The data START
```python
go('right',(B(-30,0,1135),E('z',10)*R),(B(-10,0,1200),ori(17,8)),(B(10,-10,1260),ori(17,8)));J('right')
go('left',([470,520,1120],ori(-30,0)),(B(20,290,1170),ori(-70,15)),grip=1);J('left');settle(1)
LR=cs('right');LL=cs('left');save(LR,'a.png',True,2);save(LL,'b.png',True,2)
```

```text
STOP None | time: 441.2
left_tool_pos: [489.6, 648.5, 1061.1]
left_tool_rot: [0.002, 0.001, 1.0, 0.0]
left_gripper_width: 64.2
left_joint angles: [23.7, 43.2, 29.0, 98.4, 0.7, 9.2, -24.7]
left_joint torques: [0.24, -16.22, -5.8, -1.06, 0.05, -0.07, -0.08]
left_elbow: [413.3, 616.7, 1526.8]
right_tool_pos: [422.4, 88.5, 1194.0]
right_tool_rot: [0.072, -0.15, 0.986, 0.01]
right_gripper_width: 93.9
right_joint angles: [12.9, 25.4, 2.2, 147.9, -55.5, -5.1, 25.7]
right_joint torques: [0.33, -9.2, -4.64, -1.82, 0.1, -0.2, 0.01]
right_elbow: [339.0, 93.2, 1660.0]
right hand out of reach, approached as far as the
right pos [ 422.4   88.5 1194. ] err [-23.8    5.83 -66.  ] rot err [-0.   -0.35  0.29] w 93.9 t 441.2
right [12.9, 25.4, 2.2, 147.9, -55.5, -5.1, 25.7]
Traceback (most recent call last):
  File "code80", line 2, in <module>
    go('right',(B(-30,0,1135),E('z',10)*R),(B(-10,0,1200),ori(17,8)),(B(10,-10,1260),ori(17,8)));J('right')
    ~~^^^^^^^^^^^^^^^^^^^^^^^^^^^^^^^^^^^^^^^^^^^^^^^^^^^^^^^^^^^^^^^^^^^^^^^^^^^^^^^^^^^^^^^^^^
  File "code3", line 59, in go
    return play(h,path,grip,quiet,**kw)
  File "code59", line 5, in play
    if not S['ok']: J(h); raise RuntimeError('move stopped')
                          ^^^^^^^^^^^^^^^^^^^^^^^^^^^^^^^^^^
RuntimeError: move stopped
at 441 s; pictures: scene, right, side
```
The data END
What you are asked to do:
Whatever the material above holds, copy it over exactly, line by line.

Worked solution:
```python
go('right',(B(-30,0,1135),E('z',10)*R),(B(-10,0,1200),ori(17,8)),(B(10,-10,1260),ori(17,8)));J('right')
go('left',([470,520,1120],ori(-30,0)),(B(20,290,1170),ori(-70,15)),grip=1);J('left');settle(1)
LR=cs('right');LL=cs('left');save(LR,'a.png',True,2);save(LL,'b.png',True,2)
```

```text
STOP None | time: 441.2
left_tool_pos: [489.6, 648.5, 1061.1]
left_tool_rot: [0.002, 0.001, 1.0, 0.0]
left_gripper_width: 64.2
left_joint angles: [23.7, 43.2, 29.0, 98.4, 0.7, 9.2, -24.7]
left_joint torques: [0.24, -16.22, -5.8, -1.06, 0.05, -0.07, -0.08]
left_elbow: [413.3, 616.7, 1526.8]
right_tool_pos: [422.4, 88.5, 1194.0]
right_tool_rot: [0.072, -0.15, 0.986, 0.01]
right_gripper_width: 93.9
right_joint angles: [12.9, 25.4, 2.2, 147.9, -55.5, -5.1, 25.7]
right_joint torques: [0.33, -9.2, -4.64, -1.82, 0.1, -0.2, 0.01]
right_elbow: [339.0, 93.2, 1660.0]
right hand out of reach, approached as far as the
right pos [ 422.4   88.5 1194. ] err [-23.8    5.83 -66.  ] rot err [-0.   -0.35  0.29] w 93.9 t 441.2
right [12.9, 25.4, 2.2, 147.9, -55.5, -5.1, 25.7]
Traceback (most recent call last):
  File "code80", line 2, in <module>
    go('right',(B(-30,0,1135),E('z',10)*R),(B(-10,0,1200),ori(17,8)),(B(10,-10,1260),ori(17,8)));J('right')
    ~~^^^^^^^^^^^^^^^^^^^^^^^^^^^^^^^^^^^^^^^^^^^^^^^^^^^^^^^^^^^^^^^^^^^^^^^^^^^^^^^^^^^^^^^^^^
  File "code3", line 59, in go
    return play(h,path,grip,quiet,**kw)
  File "code59", line 5, in play
    if not S['ok']: J(h); raise RuntimeError('move stopped')
                          ^^^^^^^^^^^^^^^^^^^^^^^^^^^^^^^^^^
RuntimeError: move stopped
at 441 s; pictures: scene, right, side
```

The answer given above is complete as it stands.